Friday 22 February 2013

Grief and Sex

Over two weeks ago a very close family member died unexpectedly and under difficult circumstances. It has been an awful couple of weeks and it will continue to be so for many months, if not years. I have had some strong sexual reactions to my loss and I thought it would be useful to write them down because writing is how I process. Then I googled sexual reactions to grief and was dismayed. Most articles claim that sex drive decreases with grief, especially among women. A few places recognize that hypersexuality is a reaction, but there is very little about it as a positive force, or indeed about engaging with it when it is a response. This is nonsense! I believe that as long as a grieving person (me!) is not being destructive and is not doing anything to harm herself or others, then she is grieving appropriately.

I heard about my loss at 11pm while I was at a friend’s two hours from where I live with my husband. I had to get home to him, get my transport arrangements sorted to get back to my family, pack, and try to get some rest before leaving to go home to my family all in the space of seven hours. The only reason that I did not have sex was because of the time, but my libido went through the roof.

My mind is what you might call overactive, or at the very least easily distracted. Even during sex my mind wanders onto random things. There are only two moments where my mind cannot be distracted without major effort on someone else’s part: when I am having an orgasm or in subspace. Herein lies my reaction to sex the last fortnight. I have been rather needy for sex, and of course I have snuggled and been intimate, but I have not wanted slow, romantic lovemaking. What I have wanted is the intensity of D/s lovemaking or D/s fucking.

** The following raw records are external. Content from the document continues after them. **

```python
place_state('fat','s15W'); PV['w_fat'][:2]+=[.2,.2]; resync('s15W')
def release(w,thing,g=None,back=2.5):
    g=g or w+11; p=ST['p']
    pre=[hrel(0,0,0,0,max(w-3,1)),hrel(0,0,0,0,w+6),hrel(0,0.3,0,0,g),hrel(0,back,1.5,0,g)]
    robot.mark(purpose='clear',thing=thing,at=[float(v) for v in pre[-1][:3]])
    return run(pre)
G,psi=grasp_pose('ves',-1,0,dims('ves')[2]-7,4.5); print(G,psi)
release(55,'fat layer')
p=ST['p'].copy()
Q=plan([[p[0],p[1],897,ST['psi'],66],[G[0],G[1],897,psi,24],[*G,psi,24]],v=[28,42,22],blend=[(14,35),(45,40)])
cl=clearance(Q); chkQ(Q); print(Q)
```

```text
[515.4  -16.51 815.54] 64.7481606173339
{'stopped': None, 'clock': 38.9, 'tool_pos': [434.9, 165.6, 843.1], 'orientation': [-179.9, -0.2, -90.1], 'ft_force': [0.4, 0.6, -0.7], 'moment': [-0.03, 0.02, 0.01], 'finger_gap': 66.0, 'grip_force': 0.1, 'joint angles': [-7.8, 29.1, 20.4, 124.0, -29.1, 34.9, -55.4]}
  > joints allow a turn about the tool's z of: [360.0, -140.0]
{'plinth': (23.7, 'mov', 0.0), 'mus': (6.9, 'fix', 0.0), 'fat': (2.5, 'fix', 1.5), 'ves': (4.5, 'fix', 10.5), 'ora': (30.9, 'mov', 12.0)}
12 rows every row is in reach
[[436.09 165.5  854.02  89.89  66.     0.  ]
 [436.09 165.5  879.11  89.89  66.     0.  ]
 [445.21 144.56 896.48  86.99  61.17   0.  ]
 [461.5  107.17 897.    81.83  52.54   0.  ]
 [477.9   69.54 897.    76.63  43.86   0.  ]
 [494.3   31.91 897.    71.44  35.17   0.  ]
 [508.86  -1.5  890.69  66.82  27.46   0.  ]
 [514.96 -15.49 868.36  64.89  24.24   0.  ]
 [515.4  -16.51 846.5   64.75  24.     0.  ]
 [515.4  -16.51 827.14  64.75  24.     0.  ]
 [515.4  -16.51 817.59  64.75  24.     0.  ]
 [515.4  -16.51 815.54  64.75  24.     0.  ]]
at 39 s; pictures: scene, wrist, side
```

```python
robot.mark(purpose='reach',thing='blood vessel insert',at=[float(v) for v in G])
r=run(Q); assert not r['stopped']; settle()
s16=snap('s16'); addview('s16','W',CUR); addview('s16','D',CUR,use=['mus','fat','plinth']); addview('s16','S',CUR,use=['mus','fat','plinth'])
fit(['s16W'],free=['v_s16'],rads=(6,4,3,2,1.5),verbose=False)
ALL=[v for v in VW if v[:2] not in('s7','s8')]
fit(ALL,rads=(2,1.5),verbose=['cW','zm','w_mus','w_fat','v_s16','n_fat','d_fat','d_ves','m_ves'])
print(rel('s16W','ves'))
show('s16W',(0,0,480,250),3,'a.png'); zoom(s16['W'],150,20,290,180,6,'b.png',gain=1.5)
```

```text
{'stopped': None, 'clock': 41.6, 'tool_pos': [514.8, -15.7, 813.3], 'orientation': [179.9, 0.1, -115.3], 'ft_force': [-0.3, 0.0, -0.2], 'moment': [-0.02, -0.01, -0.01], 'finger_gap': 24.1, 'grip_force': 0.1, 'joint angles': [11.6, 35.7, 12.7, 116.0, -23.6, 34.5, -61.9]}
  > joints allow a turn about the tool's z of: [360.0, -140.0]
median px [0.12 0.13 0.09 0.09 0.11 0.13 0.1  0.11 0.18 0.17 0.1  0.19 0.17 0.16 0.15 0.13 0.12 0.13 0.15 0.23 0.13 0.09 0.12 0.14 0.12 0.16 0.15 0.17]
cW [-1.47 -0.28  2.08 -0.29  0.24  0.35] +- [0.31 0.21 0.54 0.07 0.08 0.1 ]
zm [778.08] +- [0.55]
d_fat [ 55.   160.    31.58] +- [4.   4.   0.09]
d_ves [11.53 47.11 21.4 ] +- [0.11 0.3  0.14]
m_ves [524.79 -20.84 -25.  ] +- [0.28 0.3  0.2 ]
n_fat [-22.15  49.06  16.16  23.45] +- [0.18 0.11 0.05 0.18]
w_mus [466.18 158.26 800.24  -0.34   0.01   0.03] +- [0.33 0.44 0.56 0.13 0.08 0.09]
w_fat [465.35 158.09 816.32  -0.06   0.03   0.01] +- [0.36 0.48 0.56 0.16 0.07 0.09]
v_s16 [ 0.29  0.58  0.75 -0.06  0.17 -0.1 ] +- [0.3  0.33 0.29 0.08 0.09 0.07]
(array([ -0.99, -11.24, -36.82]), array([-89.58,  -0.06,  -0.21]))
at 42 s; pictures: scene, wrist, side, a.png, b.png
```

My husband is also grieving and his initial reaction was not sexual. But my desire felt so strong that I even considered contacting my old Dom, James, for sex, or asking hubby if I could have a session with him, or somehow pursue a sexual situation in some way. But, this would have been damaging and destructive. Being intimate with James would have been a short-term fix for a long-term problem and the fix would have caused a whole heap of other problems. I am grieving, I am not capable of making decisions that will affect my future and I have to recognize that. Luckily I did realize that! I also realized that sex was not a need in the short term, but also that it was perfectly fine to want nothing more than to be dominated to the extent that I could find calm in a subspace. But that had to happen within my existing safe and happy relationship structure.

Last night my husband and I had sex again for the first time since our loss. It was the first time we both felt comfortable with what the other wanted and needed. It was romantic, gentle, soft, kind, loving, and involved him giving me commands. I didn’t reach a subspace but I had wonderful orgasms as he came down my throat, my mind and my body and my heart were free with the person I love. Performing sexual acts while grieving should not be something to be ashamed of, but it somehow seems to be seen as such by many.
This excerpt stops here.